Emergency Services Show 2017

Emergency Services Show 2017, NEC, Birmingham 21 September 2017

This show filled a large hall at the NEC with nearly 500 exhibitors and several small lecture theatres providing short presentations.

The highlights of my day there included two talks and some interesting developments that are described below.

Luana Avagliano and Ben Platt gave a presentation on Resilience Direct. I was interested that her advice was to think of the most extreme outcome and prepare for that. This is increasingly a theme in government emergency planning/resilience which is replacing the concept of planning in detail for the worst reasonably foreseeable event (itself pretty bad and of low probability) and in less detail for the extreme events (extendibility). The loss of this “proportionality” makes emergency planning much more expensive.

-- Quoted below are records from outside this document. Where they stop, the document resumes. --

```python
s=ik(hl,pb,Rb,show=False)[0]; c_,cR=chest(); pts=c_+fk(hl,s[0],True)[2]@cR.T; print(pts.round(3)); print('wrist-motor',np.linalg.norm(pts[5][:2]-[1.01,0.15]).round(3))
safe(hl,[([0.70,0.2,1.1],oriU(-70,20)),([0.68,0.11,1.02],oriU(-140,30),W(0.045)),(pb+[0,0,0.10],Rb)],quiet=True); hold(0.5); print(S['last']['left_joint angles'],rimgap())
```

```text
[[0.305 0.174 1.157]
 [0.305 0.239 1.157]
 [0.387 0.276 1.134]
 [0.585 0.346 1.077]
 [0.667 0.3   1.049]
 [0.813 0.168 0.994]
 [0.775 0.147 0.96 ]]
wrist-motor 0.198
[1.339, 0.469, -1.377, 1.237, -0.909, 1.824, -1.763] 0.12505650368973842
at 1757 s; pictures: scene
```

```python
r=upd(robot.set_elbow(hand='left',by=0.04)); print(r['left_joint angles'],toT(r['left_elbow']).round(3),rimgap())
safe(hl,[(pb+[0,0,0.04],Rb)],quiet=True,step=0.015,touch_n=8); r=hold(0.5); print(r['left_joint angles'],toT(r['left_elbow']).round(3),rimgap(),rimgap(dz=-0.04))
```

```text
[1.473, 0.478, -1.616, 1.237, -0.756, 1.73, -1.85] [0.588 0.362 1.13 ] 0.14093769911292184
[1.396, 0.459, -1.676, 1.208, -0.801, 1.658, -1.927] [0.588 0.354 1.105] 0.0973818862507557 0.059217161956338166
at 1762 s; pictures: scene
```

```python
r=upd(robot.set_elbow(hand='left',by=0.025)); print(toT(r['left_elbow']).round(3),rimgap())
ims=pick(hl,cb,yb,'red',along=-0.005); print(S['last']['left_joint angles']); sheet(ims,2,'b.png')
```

Her other theme was the importance of recovery. It is true that we used to plan in detail for initiating an emergency response (when to call people, who to call, what to tell them, where to collect them together, and their roles and responsibilities including initial actions). The idea being that once they were up and running they’d manage the initial issues and then move into recovery when the time was right. As time went on the “recovery” bit became a bit more visible and was tested to an extent. However, recent events have shown that the media, and then the public, are unmerciful towards any perceived failure to make the victims comfortable in the hours, days and weeks following an event and that a swift return to the old normality is considered a minimum expectation. It is right to give this area attention. Community resilience is about getting back to normality as quickly and as painlessly as practical no matter what the shock.

Ben spoke about the new lessons learned processes being added to the Resilience Direct platform. They appear to be well thought out and comprehensive.

Paul Channing from Hampshire Fire and Rescue give a talk on their “safe and sound” programme. This is on online application that asked a few questions (it was designed to take no more than a few minutes) and then based on the answers provides a personalised safety brief. For example if you answer that there are no smokers in the household it doesn’t give the advice on fire safety with regard to smoking. If you have people over 65 in the household it asks more questions and, where appropriate, points to the “safe and well” project that provides advice and practical help to this age range.

This appears to be a well-managed project with a clear focus, targeting the key domestic fire risks, linking to related projects, using focus groups to help with the design, collecting data for feedback and presenting easy to understand customised advice to the user.

The idea of using a short questionnaire in this context; where do you live? What age ranges live there? Risk factors etc. before giving customised advice is obvious once you’ve heard it but clever.

Products

I was impressed by Horizonscan which is a company that offers business continuity training but also offers “Crisis boardroom”, a crisis pack consisting of a large suitcase which, in turn, contains a number of other bags each of which contain laminated Command and Control Boards, individual tabards and name tags, stationary and role aide-memoirs. It appears to provide a complete crisis management tool kit in one bag. The tools themselves seemed to be well thought out, designed and produced.

This would be a good place to start for any Company seeking to introduce business continuity to their board as the tool kit provided looks the part.

I’ve mentioned 999-eye from PageOne before. I think that it is a product that would be useful in the nuclear industry.

I liked the orvecare thermal emergency blanket so much that I bought two, one for my car and one for my wife’s car. It takes up less room than the sleeping bag I used to carry in the boot in winter and can stay there all year. It might one day prove useful.

The AlfaDrop Box does look like a possible candidate for a rapidly deployable “space”. It could be a control room, a shelter, a store, or a change facility – whatever. With the vehicle at about £39k and the boxes from £7k upward you could have one vehicle and many boxes which could be deployed quite quickly. Thunderbirds are go! (See video).

Finally a quick message to the organisers. We all now know that LEDs can make bright lights in a range of colours and can flash. We also know that human ingenuity can think of lots of ways of using them. The exhibition room was full of the damn things making it a quite uncomfortable working environment. Maybe in future limit “lights on” for five minutes every hour?